The Art Business Conference in New York has made a triumphant return following its pandemic-induced hiatus.
As major May auctions approach, the event brings together industry professionals to discuss the challenges and opportunities in the art market and art finance sectors.
One of the key topics highlighted during the conference is the struggle faced by firms involved in fractional ownership investment and art lending due to the changing economic landscape.
Over the past few years, the art lending industry has experienced significant expansion, with collectors increasingly using art as collateral for loans.
This trend has attracted major banks, such as Bank of America, Goldman Sachs, and JPMorgan, to enter the market, leading to substantial growth.
In fact, by 2018, the art lending sector was estimated to be worth $20 billion. These banks reported a growth of up to 30% in their art loan businesses over the year 2021.
Sotheby’s Financial Services, a prominent player in the art lending market, has seen impressive results, with its total portfolio of art loans reportedly reaching around $1 billion.
The firm also achieved a growth rate of 50% between 2021 and 2022. In the US alone, the art lending sector was valued at between $24 billion and $28.2 billion in 2021.
In fact, by 2018, the art lending sector was estimated to be worth $20 billion. These banks reported a growth of up to 30% in their art loan businesses over the year 2021.
The pandemic brought about an economic environment that propelled the growth of fractional ownership firms like Yieldstreet, Mintus, Masterworks, and Securitize.
Low interest rates and a surge in disposable income were some of the factors that contributed to their rapid expansion.
However, the economic landscape has since changed, with global interest rates increasing and inflation running high.
These factors present new challenges for fractional ownership firms as they struggle to attract investors to alternative assets.
For example, Masterworks purchased over $450 million worth of paintings using its cash runway but found it difficult to achieve ambitious sales targets, resulting in staff layoffs.
Mintus faced a different challenge due to a more restrictive regulatory environment in the UK, forcing the company to shift its focus from retail to institutional investors and family wealth offices.
Yieldstreet, which has a diverse portfolio of funds in real estate, law, and art, also experienced layoffs in its art-focused division, Athena.
This was reportedly due to the company’s inability to bounce back from a dip in investor interest that began last summer.
Despite the challenges faced by fractional ownership firms, the art lending sector continues to draw interest from investors.
This has led to the emergence of alternative models for art financing, such as decentralized autonomous organizations (DAOs) like Arkive.
Arkive, which raised $9.7 million in funding, presents itself as a lending institution that crowdsources its member-investors for funds and direction on acquisitions.
The organization then brokers loans of art and ephemera to private and public spaces.
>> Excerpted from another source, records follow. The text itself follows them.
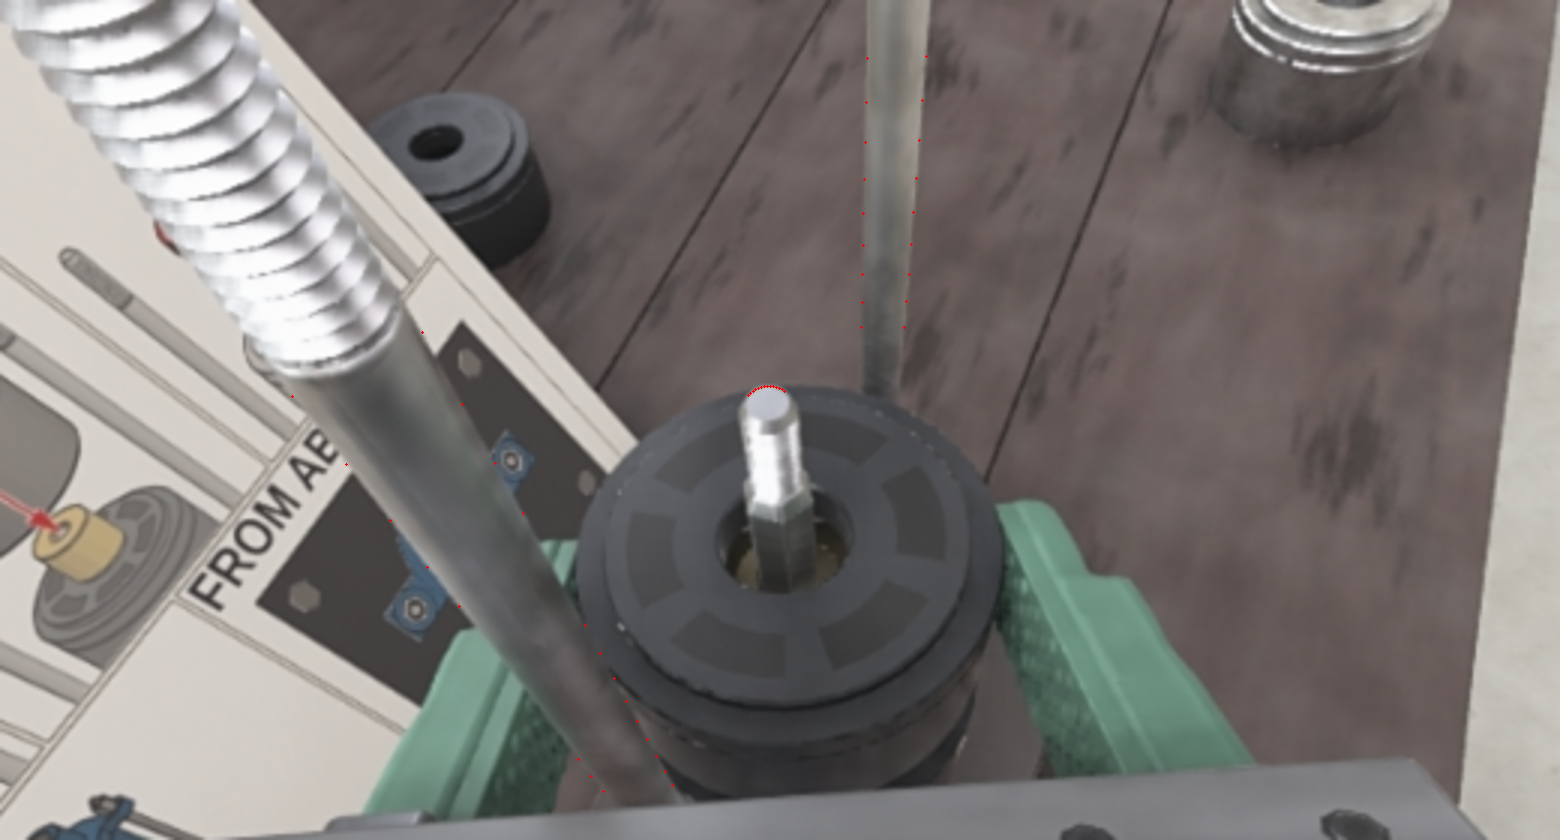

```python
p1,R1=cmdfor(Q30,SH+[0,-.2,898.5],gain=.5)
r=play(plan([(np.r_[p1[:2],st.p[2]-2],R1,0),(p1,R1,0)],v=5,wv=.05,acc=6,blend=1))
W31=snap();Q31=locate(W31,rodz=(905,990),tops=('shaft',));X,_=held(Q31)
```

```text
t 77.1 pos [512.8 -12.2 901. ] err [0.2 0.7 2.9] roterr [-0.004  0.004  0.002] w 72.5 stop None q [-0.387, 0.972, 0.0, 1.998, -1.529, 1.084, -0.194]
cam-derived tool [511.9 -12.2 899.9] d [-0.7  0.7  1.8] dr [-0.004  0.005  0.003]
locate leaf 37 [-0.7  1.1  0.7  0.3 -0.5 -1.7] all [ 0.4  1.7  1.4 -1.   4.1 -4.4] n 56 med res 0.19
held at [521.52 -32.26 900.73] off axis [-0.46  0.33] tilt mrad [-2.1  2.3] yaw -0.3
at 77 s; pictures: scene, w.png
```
By doing so, Arkive aims to decentralize the art market and provide new opportunities for investors.
The future of fractional ownership companies remains uncertain as the economic climate continues to shift.
While some firms, such as Masterworks, claim to be unaffected by the retail environment, others, like Yieldstreet and Mintus, acknowledge the difficulties of attracting investors in an increasingly challenging financial landscape.
As the art market evolves, the Art Business Conference serves as a valuable platform for industry professionals to discuss these challenges and explore potential solutions.
With a changing economy, new regulations, and alternative models emerging, the art market will need to adapt and innovate to thrive in the years ahead.